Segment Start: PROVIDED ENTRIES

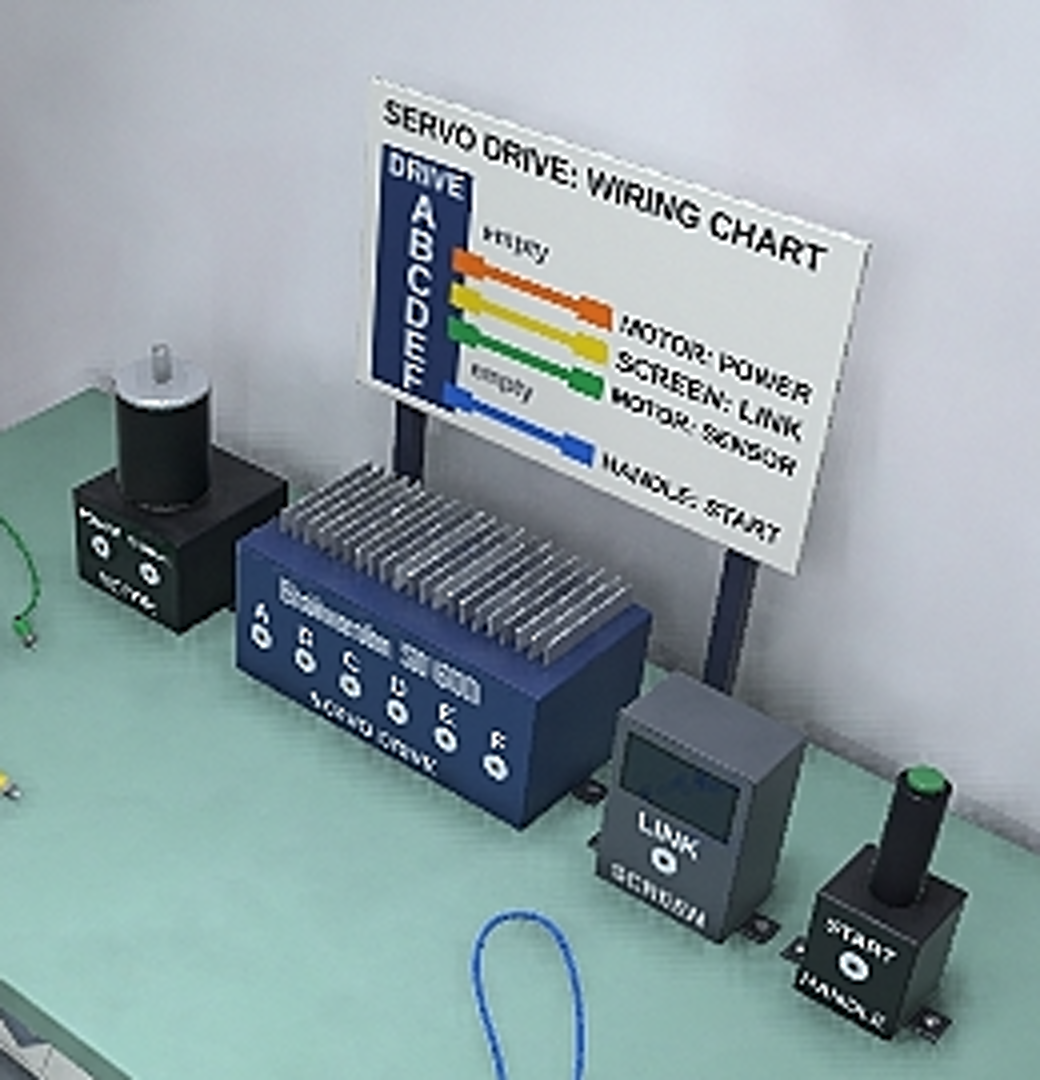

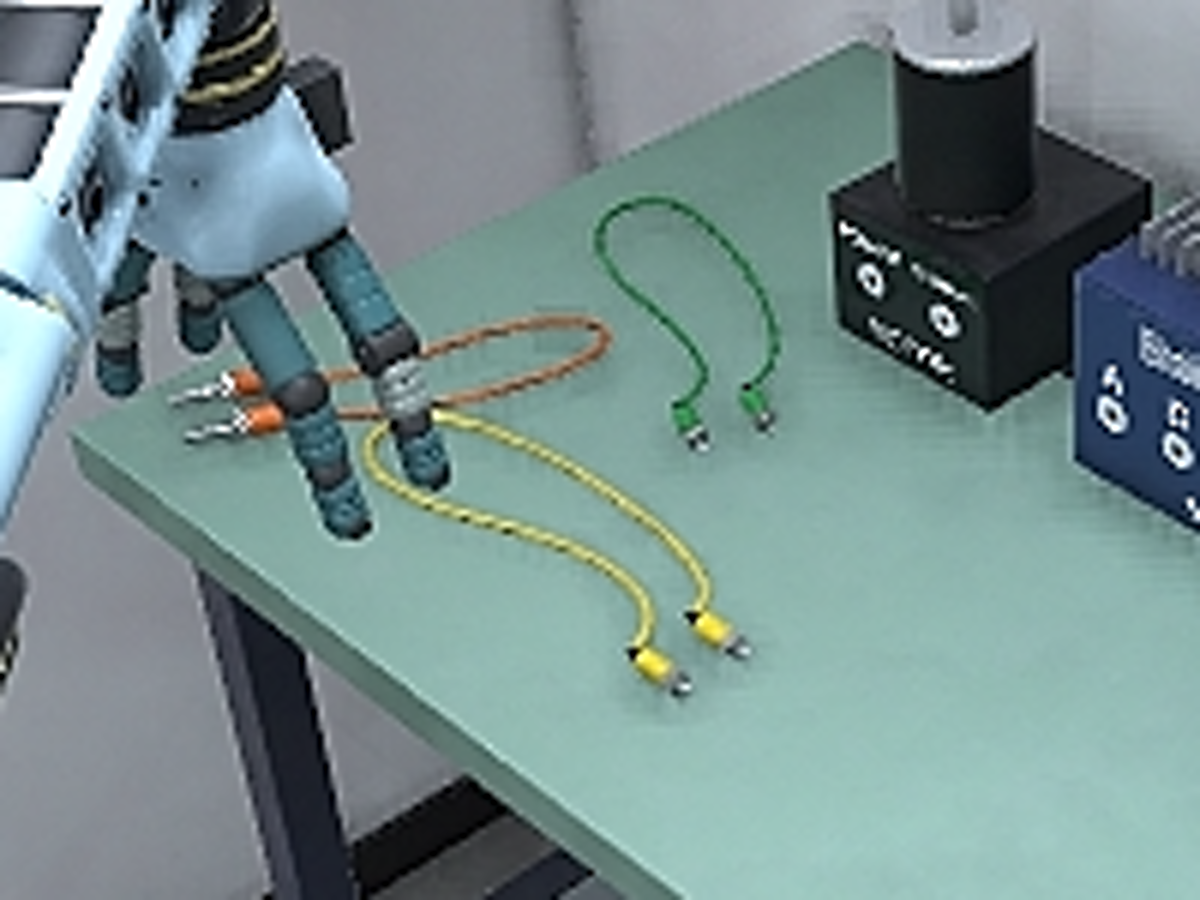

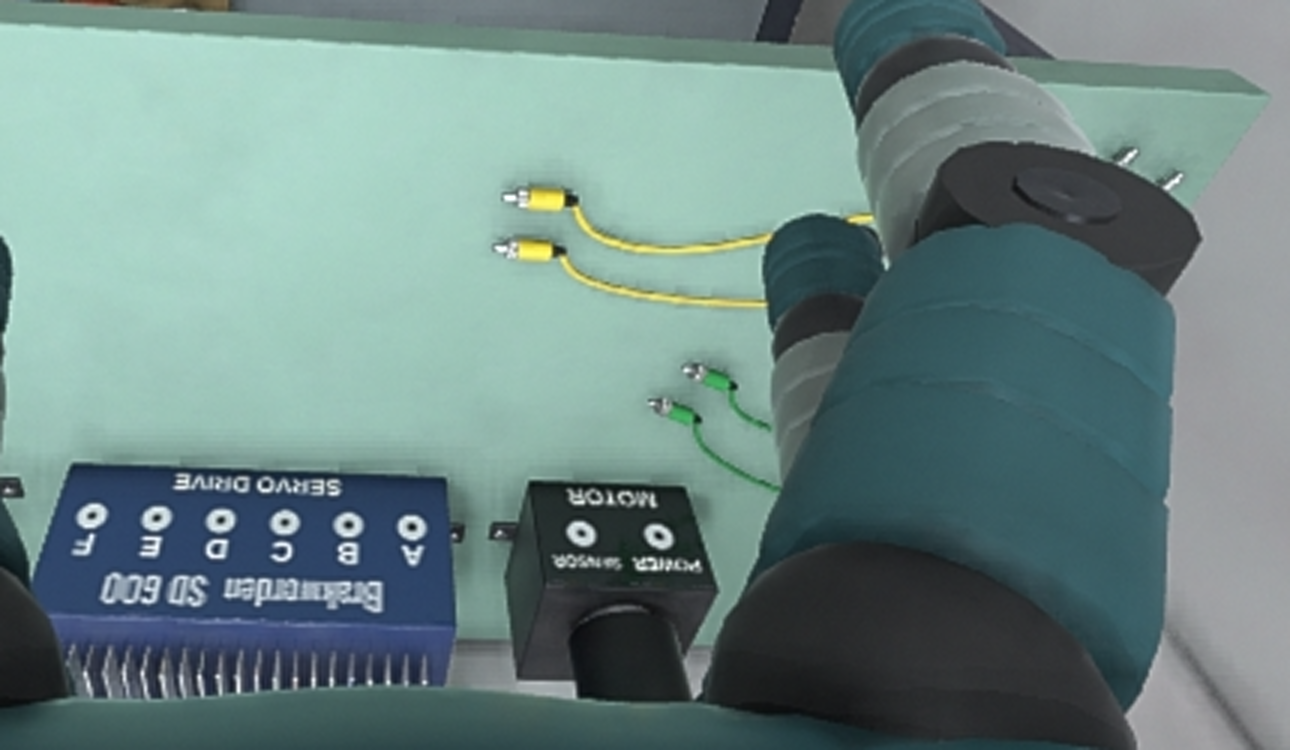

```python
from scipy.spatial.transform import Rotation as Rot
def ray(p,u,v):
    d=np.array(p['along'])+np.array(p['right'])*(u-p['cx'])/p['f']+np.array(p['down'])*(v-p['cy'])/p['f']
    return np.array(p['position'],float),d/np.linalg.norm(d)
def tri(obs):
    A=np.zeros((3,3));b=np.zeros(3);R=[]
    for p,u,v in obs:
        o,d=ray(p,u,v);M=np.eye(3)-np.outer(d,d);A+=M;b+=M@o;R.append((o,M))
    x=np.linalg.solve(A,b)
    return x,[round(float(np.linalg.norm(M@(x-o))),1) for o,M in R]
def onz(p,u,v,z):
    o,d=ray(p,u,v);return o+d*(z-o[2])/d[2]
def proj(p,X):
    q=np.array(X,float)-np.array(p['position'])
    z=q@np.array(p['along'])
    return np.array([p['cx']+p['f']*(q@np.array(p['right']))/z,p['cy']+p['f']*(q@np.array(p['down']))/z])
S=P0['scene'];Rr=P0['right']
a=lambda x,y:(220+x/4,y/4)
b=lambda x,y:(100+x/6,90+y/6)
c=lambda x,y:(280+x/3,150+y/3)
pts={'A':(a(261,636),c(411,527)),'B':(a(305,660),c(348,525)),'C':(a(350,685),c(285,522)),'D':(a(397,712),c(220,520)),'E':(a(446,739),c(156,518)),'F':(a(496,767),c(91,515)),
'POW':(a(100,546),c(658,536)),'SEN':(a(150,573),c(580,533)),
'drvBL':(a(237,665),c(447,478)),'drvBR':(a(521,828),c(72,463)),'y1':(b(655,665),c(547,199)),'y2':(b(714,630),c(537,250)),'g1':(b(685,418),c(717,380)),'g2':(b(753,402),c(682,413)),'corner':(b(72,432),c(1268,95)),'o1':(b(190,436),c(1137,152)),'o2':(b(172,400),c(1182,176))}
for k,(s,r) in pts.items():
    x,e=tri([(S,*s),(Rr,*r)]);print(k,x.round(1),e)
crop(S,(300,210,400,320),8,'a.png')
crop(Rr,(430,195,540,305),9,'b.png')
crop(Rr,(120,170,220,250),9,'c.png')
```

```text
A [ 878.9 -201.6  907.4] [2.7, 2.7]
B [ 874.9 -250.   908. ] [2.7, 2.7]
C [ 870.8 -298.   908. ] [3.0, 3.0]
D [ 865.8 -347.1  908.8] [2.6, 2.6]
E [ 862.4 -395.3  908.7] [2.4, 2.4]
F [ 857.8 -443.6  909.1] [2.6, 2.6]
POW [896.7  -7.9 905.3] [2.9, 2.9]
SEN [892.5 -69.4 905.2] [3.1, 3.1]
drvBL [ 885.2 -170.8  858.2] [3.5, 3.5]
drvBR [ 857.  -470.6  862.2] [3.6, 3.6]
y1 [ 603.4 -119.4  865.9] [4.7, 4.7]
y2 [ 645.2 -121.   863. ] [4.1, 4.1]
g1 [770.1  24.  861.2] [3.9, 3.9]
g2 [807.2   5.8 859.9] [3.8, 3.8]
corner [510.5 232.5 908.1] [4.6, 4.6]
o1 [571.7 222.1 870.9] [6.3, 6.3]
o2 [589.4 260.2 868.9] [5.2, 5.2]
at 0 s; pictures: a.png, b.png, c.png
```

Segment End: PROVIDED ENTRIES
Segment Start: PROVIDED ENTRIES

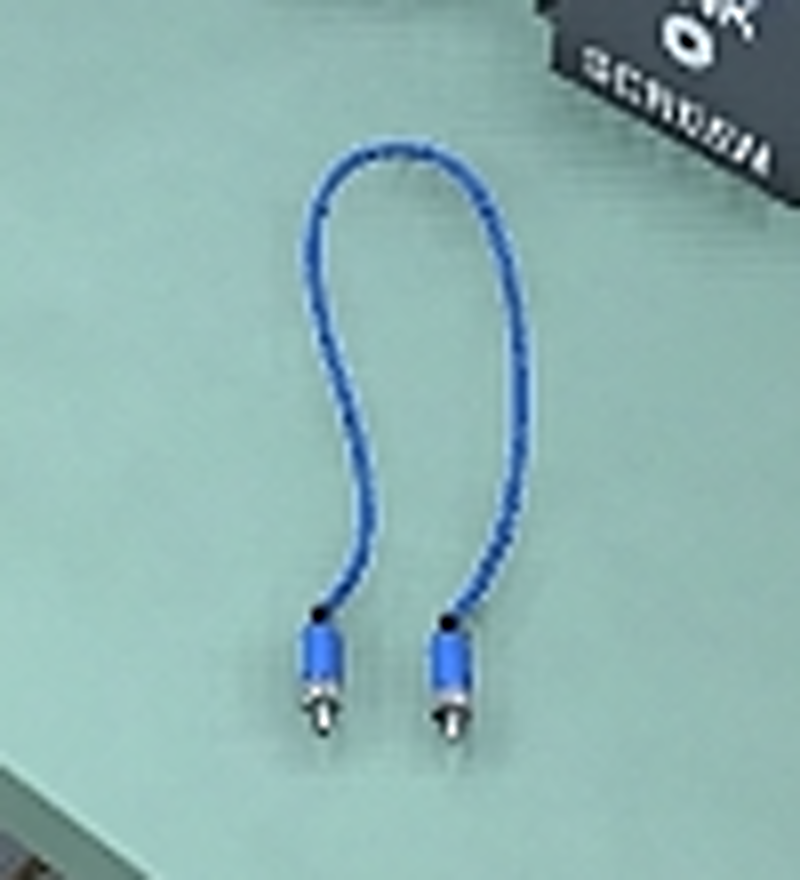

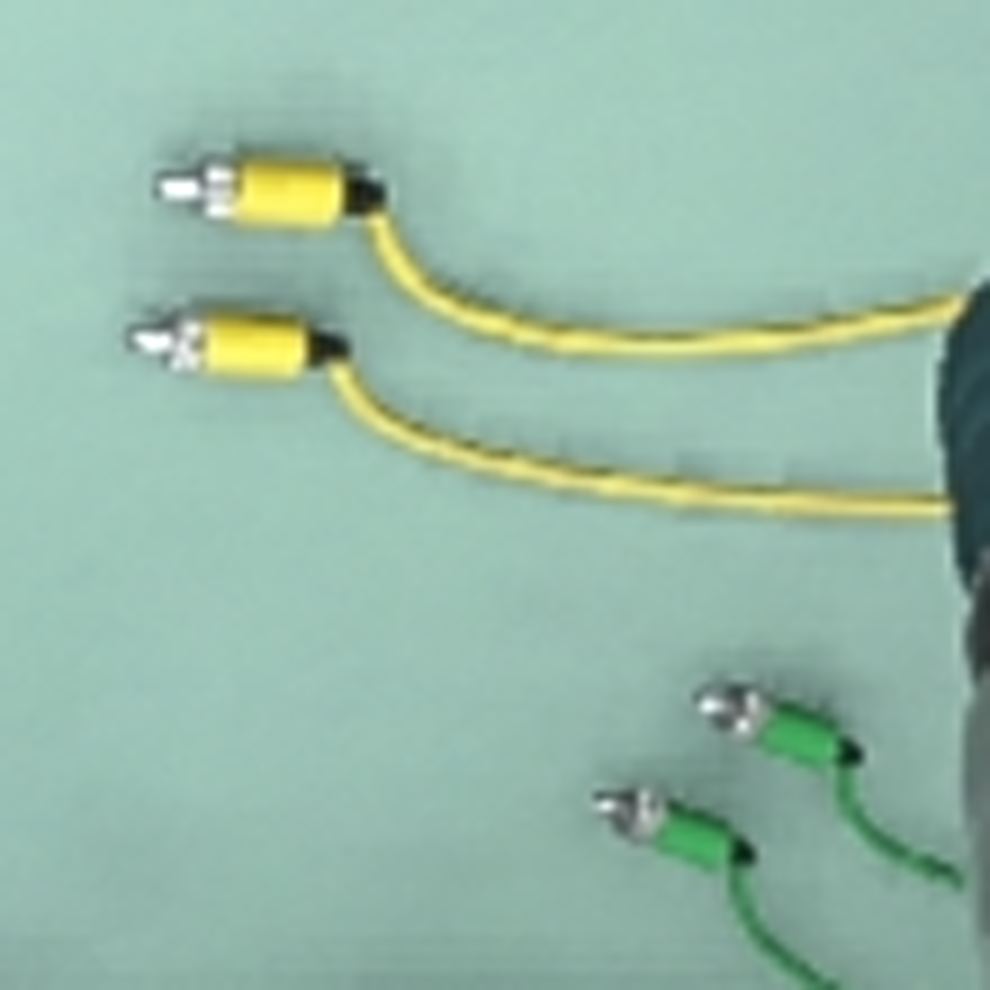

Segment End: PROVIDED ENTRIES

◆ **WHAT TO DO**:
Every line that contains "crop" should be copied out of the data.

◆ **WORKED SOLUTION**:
crop(S,(300,210,400,320),8,'a.png')
crop(Rr,(430,195,540,305),9,'b.png')
crop(Rr,(120,170,220,250),9,'c.png')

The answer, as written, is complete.